Car, pour la CGT, la mobilisation des salariés est, bel et bien, d'ores et déjà à l'ordre du jour. «Le monde ne s'arrête pas de tourner parce qu'il y a des élections présidentielles dans 9 mois», «la situation appelle une intervention forte des salariés» a noté le leader du syndicat. Avant d'indiquer que, «à l'unanimité», les responsables des fédérations professionnelles et des unions départementales, réunies jeudi en assemblée générale, se sont prononcés «pour que l'intersyndicale s'oriente sur l'organisation d'une journée de mobilisation interprofessionnelle au début octobre avec l'organisation de manifestations et la mise en débat de grèves décidées dans les entreprises avec les salariés». L'intersyndicale (CGT, CFDT, FSU, Unsa, Solidaires) doit se réunir le 1er septembre. Bernard Thibault estime qu'il y a «de fortes probabilités» pour que cette réunion débouche sur la décision d'une action commune. Il y a des «contacts réguliers», «les avis progressent», a-t-il noté.

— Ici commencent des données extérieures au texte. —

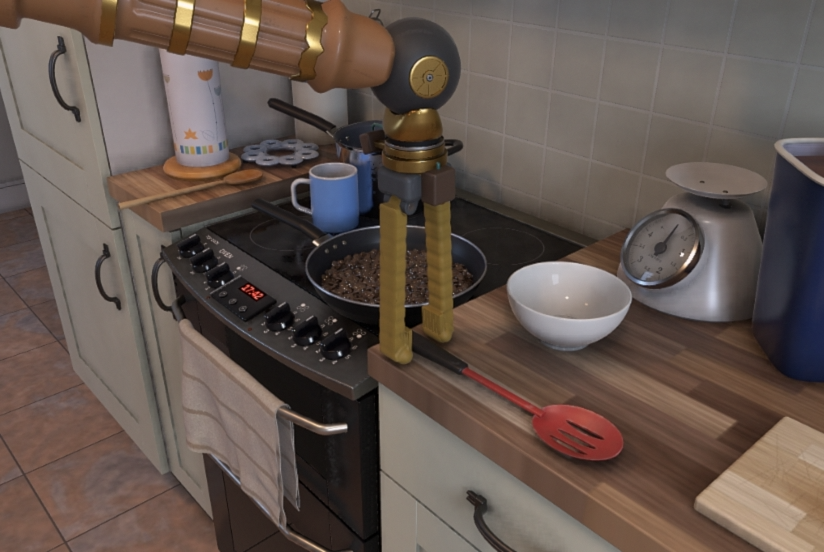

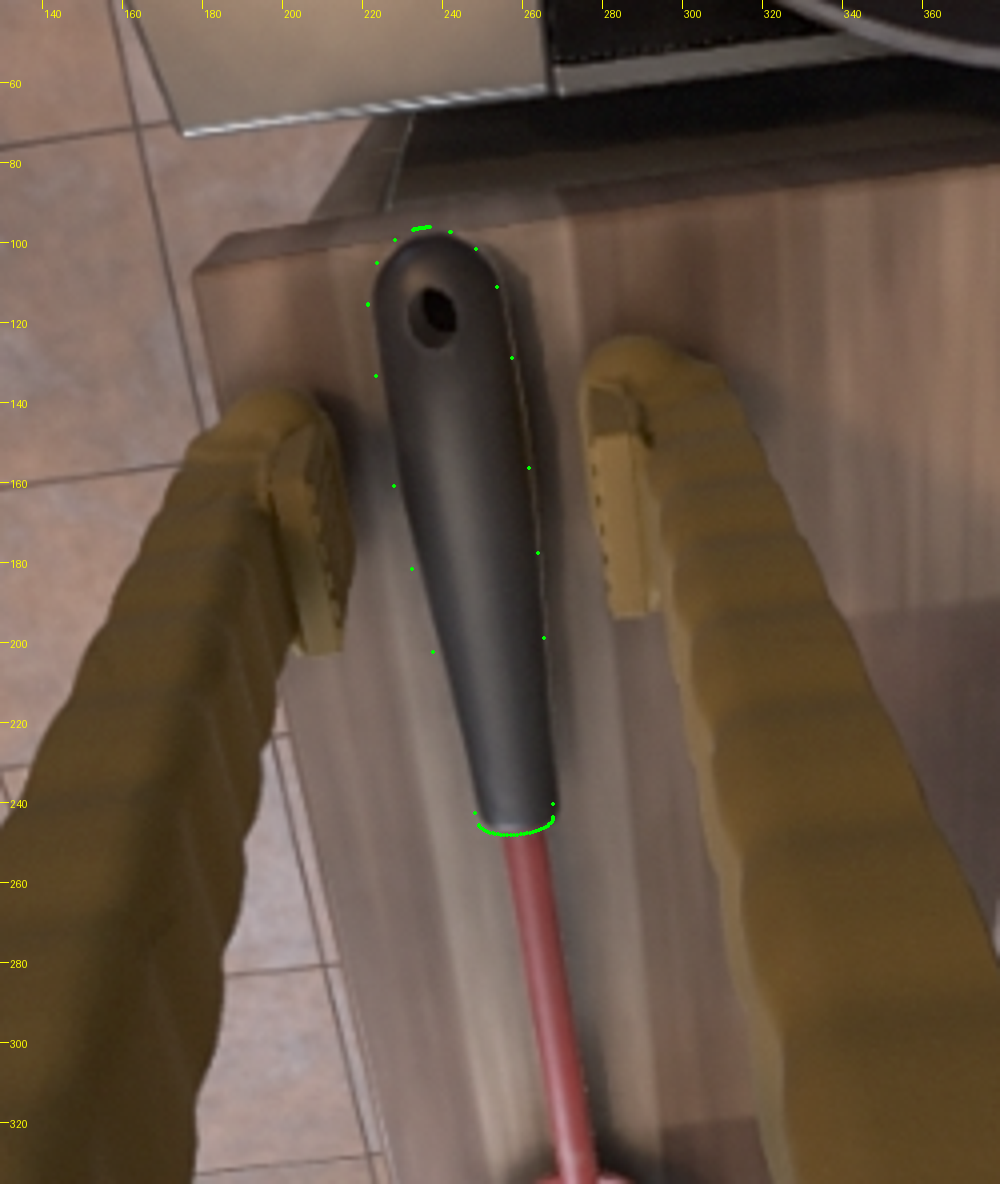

Les 10 exigences pour la rentrée 1. «Conditionner toute aide publique au respect de critères portant sur l'emploi, les politiques salariales des entreprises et donner des moyens d'intervention aux salariés sur le bienfondé et l'usage de ces aides». 2. «Supprimer les exonérations fiscales et sociales sur les heures suppoémentaires». 3. «Agir sur les salaires dans le privé et dans le public. Nous revendiquons l'iouverture immédiate des négociations annuelles obligatoires par anticipation au titre de 2012». 4. «Développer les politiques publiques et notamment donner les moyens indispensables aux politiques d'éducation, de santé, de recherche.» 5. «Stopper les suppressions d'emplois, voire créer de nouveaux postes dans la fonction publique et les services publics». 6. «Contraindre les entreprises à examiner sérieusement toutes les alternatives aux licenciements en élargissant les pouvoirs d'intervention des salariés et de leurs représentants dans leur entreprise, leur groupe, voir leur filière d'activité». 7. «Réformer la fiscalité en profondeur. Améliorer la progressivité de l'impôt sur le revenu, créer de nouvelles tranches pour les hauts revenus. Augmenter l'Isf. Supprimer les niches fiscales inutiles. Taxer et/ou soumettre à cotisation tous les revenus sans distinction (...). Transformer l'impôt sur les sociétés. Il pourrait augmenter pour les entreprises qui utilisent leurs bénéfices pour capitaliser ou verser de gros dividendes et baisser pour les entreprises qui embauchent, augmentent les salaires, investissent dans l'outil de travail, la recherche, la préservation de l'environnement...» 8. «Créer un pôle financier pubvlic et établir un mécanisme de crédits à taux réduits pour favoriser l'investissement productif». 9. «Au plan européen et international, taxer les mouvements spéculatifs de capitaux et éradiquer les paradis fiscaux». 10. «Mettre en place un fonds européen de solidarité sociale et de développement économique».